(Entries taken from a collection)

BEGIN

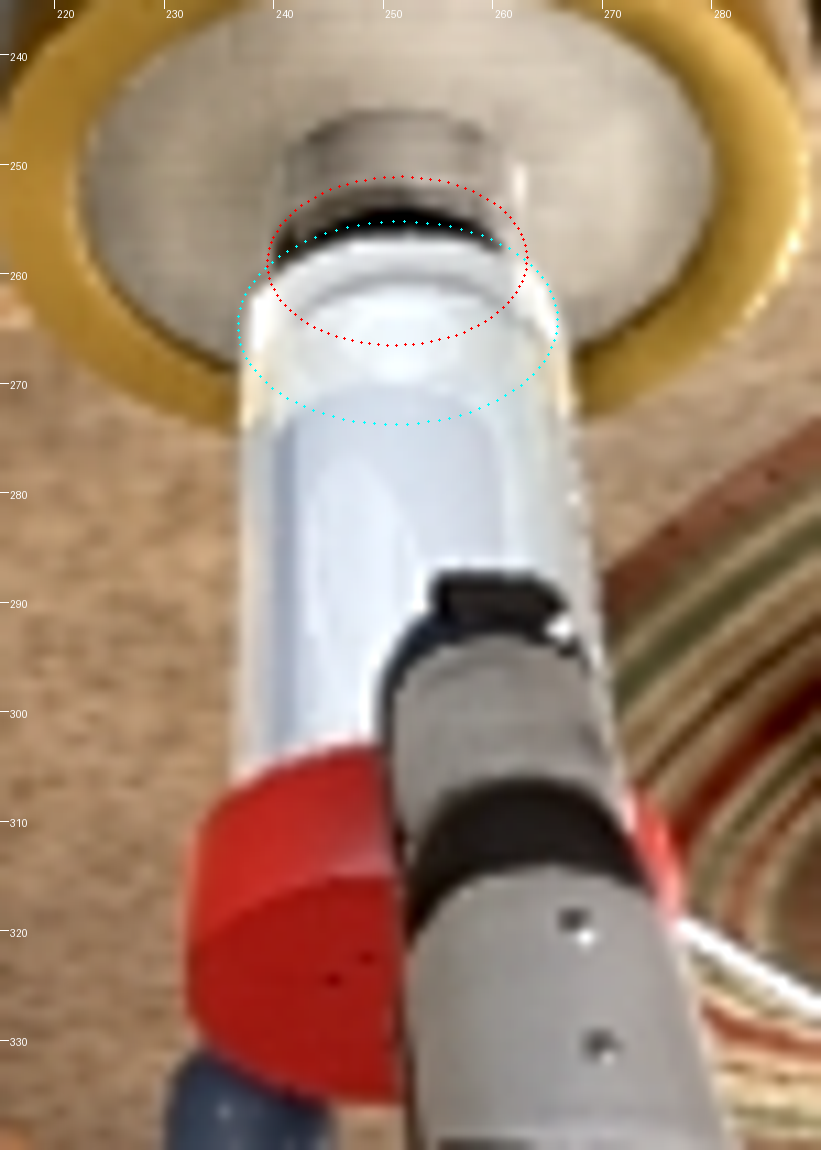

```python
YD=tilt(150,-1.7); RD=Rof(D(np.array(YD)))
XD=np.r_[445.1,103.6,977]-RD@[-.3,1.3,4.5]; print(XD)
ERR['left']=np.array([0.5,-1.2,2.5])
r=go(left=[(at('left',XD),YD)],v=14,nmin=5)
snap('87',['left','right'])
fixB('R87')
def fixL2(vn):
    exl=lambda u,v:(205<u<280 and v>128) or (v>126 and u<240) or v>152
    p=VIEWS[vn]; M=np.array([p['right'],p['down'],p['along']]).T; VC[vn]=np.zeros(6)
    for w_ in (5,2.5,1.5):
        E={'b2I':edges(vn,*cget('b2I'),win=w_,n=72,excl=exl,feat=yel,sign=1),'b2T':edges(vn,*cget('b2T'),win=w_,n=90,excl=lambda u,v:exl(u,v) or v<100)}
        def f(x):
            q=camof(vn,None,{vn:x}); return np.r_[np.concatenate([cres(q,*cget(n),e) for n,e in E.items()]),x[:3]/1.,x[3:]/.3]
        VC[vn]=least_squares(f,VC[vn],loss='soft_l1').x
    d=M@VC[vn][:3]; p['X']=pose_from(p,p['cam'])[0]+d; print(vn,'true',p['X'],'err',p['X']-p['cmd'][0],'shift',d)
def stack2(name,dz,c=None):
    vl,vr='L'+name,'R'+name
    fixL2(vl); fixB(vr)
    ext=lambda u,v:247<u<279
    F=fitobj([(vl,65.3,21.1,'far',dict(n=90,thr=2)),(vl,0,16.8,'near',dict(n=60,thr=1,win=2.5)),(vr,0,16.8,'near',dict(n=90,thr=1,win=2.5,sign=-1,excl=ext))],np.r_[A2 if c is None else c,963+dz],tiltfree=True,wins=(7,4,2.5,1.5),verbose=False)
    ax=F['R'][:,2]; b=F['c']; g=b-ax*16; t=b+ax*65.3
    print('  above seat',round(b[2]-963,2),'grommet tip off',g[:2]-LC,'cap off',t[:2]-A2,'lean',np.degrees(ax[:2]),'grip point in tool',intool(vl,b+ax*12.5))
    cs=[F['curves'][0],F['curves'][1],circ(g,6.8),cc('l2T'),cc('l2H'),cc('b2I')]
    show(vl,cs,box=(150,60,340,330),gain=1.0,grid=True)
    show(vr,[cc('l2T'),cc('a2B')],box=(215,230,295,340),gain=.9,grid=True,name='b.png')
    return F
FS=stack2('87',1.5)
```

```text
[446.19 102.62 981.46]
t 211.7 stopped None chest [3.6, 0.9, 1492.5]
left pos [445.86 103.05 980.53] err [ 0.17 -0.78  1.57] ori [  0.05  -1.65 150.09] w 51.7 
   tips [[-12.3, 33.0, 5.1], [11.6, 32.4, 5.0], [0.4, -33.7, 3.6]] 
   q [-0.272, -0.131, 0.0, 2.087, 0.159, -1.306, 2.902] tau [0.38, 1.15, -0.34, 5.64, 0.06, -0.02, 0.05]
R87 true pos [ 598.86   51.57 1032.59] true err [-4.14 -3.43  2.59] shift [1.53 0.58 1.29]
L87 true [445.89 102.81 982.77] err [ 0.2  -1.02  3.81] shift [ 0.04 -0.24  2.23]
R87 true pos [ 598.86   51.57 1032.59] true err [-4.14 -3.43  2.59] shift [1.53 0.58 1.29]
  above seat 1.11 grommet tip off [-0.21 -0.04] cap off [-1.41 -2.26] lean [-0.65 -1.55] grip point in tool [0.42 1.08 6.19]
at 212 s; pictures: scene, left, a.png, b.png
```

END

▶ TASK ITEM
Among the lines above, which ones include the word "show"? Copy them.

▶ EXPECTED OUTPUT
    show(vl,cs,box=(150,60,340,330),gain=1.0,grid=True)
    show(vr,[cc('l2T'),cc('a2B')],box=(215,230,295,340),gain=.9,grid=True,name='b.png')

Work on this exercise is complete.